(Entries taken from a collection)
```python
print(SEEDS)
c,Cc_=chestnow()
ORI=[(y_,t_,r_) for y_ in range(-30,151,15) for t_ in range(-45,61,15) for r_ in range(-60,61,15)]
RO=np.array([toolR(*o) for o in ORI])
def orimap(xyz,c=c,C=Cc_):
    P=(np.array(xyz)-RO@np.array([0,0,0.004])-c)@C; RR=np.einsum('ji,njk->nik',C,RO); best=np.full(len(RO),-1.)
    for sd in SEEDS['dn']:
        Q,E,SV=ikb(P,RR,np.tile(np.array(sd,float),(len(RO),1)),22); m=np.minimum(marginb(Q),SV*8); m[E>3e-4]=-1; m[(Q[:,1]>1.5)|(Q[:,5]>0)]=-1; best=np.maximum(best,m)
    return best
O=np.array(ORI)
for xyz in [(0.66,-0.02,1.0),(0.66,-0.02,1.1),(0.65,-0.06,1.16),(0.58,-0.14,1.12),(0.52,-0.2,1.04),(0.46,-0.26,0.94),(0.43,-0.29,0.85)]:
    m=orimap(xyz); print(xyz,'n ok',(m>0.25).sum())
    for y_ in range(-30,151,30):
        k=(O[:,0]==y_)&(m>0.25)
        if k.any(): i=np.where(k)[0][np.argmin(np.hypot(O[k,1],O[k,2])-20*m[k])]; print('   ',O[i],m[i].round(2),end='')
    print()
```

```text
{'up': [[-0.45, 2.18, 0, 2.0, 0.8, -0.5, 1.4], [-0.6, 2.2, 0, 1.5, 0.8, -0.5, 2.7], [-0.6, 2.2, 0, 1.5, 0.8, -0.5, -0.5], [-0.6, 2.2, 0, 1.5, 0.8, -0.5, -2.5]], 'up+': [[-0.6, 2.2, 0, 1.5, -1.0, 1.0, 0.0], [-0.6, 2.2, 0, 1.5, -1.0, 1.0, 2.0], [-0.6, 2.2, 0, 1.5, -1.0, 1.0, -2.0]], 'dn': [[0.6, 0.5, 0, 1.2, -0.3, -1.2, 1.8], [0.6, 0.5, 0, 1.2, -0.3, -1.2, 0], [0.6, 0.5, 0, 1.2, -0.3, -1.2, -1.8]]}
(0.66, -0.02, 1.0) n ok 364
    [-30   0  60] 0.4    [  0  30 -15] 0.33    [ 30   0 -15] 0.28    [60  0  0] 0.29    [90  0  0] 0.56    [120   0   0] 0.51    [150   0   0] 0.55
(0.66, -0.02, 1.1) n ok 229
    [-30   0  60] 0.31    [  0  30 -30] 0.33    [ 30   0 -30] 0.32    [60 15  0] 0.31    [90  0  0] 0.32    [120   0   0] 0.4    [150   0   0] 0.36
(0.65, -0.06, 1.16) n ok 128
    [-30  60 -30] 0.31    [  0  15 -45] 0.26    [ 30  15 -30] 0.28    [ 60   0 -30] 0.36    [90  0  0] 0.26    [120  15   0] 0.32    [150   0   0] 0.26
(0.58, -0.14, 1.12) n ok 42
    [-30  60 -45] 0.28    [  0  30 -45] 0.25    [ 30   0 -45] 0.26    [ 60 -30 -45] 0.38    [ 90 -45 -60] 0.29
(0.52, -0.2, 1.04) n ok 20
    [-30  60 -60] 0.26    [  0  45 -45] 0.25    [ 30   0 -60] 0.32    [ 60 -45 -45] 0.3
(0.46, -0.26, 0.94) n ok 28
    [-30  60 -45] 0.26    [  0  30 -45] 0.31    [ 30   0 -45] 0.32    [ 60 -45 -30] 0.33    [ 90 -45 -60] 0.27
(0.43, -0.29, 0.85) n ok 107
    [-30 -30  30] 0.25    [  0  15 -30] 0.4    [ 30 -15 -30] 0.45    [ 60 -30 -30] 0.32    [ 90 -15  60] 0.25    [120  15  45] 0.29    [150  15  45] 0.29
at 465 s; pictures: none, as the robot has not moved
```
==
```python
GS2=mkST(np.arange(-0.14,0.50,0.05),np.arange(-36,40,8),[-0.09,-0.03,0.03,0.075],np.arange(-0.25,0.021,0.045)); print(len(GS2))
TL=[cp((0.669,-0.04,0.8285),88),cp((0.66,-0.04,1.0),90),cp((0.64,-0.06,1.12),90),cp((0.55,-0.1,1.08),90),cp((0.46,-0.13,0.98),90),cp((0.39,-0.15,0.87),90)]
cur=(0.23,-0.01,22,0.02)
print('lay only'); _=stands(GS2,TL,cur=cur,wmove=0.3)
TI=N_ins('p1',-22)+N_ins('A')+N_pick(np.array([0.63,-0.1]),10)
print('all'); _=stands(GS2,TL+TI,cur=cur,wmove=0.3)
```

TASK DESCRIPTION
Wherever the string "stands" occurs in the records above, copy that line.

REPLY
print('lay only'); _=stands(GS2,TL,cur=cur,wmove=0.3)
print('all'); _=stands(GS2,TL+TI,cur=cur,wmove=0.3)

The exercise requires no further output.